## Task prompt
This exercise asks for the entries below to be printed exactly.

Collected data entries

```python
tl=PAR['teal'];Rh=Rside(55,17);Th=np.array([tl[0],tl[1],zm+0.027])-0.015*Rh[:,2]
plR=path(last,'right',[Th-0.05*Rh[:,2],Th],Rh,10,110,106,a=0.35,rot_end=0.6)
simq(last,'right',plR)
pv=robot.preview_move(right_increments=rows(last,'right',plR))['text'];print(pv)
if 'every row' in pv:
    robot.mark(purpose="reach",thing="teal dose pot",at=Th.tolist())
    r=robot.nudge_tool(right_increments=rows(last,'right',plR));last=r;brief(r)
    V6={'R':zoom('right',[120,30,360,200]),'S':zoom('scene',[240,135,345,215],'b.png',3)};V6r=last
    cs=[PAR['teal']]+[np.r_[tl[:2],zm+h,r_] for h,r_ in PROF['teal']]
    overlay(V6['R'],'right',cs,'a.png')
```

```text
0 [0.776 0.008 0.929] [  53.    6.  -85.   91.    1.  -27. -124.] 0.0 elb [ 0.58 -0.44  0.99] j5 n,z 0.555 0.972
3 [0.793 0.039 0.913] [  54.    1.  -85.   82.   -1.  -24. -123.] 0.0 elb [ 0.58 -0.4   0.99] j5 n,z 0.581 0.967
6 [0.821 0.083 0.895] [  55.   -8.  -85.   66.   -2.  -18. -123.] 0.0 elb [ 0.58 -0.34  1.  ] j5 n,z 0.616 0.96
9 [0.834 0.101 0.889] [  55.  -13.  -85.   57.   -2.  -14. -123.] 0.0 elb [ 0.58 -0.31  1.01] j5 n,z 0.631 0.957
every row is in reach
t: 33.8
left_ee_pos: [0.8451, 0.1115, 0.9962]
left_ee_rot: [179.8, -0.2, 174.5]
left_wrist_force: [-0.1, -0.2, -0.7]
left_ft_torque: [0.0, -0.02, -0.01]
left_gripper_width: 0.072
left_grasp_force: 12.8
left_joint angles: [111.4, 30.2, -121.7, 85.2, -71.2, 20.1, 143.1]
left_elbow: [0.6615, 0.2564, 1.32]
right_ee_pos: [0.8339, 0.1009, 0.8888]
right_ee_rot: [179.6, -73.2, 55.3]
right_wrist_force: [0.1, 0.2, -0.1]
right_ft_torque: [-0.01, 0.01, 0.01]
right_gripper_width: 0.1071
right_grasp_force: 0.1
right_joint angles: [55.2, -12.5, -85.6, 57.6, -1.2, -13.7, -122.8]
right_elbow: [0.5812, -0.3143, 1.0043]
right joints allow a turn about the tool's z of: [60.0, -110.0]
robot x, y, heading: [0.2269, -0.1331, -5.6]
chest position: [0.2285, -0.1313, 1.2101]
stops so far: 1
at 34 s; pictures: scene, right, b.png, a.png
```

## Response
```python
tl=PAR['teal'];Rh=Rside(55,17);Th=np.array([tl[0],tl[1],zm+0.027])-0.015*Rh[:,2]
plR=path(last,'right',[Th-0.05*Rh[:,2],Th],Rh,10,110,106,a=0.35,rot_end=0.6)
simq(last,'right',plR)
pv=robot.preview_move(right_increments=rows(last,'right',plR))['text'];print(pv)
if 'every row' in pv:
    robot.mark(purpose="reach",thing="teal dose pot",at=Th.tolist())
    r=robot.nudge_tool(right_increments=rows(last,'right',plR));last=r;brief(r)
    V6={'R':zoom('right',[120,30,360,200]),'S':zoom('scene',[240,135,345,215],'b.png',3)};V6r=last
    cs=[PAR['teal']]+[np.r_[tl[:2],zm+h,r_] for h,r_ in PROF['teal']]
    overlay(V6['R'],'right',cs,'a.png')
```

```text
0 [0.776 0.008 0.929] [  53.    6.  -85.   91.    1.  -27. -124.] 0.0 elb [ 0.58 -0.44  0.99] j5 n,z 0.555 0.972
3 [0.793 0.039 0.913] [  54.    1.  -85.   82.   -1.  -24. -123.] 0.0 elb [ 0.58 -0.4   0.99] j5 n,z 0.581 0.967
6 [0.821 0.083 0.895] [  55.   -8.  -85.   66.   -2.  -18. -123.] 0.0 elb [ 0.58 -0.34  1.  ] j5 n,z 0.616 0.96
9 [0.834 0.101 0.889] [  55.  -13.  -85.   57.   -2.  -14. -123.] 0.0 elb [ 0.58 -0.31  1.01] j5 n,z 0.631 0.957
every row is in reach
t: 33.8
left_ee_pos: [0.8451, 0.1115, 0.9962]
left_ee_rot: [179.8, -0.2, 174.5]
left_wrist_force: [-0.1, -0.2, -0.7]
left_ft_torque: [0.0, -0.02, -0.01]
left_gripper_width: 0.072
left_grasp_force: 12.8
left_joint angles: [111.4, 30.2, -121.7, 85.2, -71.2, 20.1, 143.1]
left_elbow: [0.6615, 0.2564, 1.32]
right_ee_pos: [0.8339, 0.1009, 0.8888]
right_ee_rot: [179.6, -73.2, 55.3]
right_wrist_force: [0.1, 0.2, -0.1]
right_ft_torque: [-0.01, 0.01, 0.01]
right_gripper_width: 0.1071
right_grasp_force: 0.1
right_joint angles: [55.2, -12.5, -85.6, 57.6, -1.2, -13.7, -122.8]
right_elbow: [0.5812, -0.3143, 1.0043]
right joints allow a turn about the tool's z of: [60.0, -110.0]
robot x, y, heading: [0.2269, -0.1331, -5.6]
chest position: [0.2285, -0.1313, 1.2101]
stops so far: 1
at 34 s; pictures: scene, right, b.png, a.png
```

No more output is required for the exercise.